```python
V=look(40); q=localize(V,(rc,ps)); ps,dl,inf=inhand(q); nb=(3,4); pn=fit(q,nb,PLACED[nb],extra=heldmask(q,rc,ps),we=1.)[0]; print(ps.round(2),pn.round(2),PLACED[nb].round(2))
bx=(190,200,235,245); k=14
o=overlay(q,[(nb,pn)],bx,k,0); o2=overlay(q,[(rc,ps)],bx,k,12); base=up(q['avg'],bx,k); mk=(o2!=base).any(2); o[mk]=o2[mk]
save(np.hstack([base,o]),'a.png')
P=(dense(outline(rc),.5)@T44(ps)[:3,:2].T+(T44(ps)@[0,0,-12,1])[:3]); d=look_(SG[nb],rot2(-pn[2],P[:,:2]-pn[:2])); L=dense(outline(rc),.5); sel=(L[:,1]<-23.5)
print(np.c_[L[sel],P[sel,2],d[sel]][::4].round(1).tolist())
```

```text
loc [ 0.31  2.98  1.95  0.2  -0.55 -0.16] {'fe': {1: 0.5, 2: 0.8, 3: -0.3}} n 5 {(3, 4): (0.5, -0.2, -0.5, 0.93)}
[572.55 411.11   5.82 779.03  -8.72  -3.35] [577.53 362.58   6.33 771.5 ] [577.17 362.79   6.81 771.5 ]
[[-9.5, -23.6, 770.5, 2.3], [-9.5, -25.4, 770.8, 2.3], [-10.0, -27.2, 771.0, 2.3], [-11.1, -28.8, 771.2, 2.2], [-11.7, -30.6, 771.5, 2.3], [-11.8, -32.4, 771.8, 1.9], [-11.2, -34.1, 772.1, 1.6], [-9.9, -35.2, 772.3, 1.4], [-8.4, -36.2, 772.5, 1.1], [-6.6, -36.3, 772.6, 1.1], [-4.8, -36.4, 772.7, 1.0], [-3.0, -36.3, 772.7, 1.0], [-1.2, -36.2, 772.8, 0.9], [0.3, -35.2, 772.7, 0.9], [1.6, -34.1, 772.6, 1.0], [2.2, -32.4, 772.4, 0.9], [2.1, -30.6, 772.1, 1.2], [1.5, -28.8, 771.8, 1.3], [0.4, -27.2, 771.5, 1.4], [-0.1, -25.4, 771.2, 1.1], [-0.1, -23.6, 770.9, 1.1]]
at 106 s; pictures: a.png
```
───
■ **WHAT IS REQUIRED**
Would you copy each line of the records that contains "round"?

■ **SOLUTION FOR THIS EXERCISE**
V=look(40); q=localize(V,(rc,ps)); ps,dl,inf=inhand(q); nb=(3,4); pn=fit(q,nb,PLACED[nb],extra=heldmask(q,rc,ps),we=1.)[0]; print(ps.round(2),pn.round(2),PLACED[nb].round(2))
print(np.c_[L[sel],P[sel,2],d[sel]][::4].round(1).tolist())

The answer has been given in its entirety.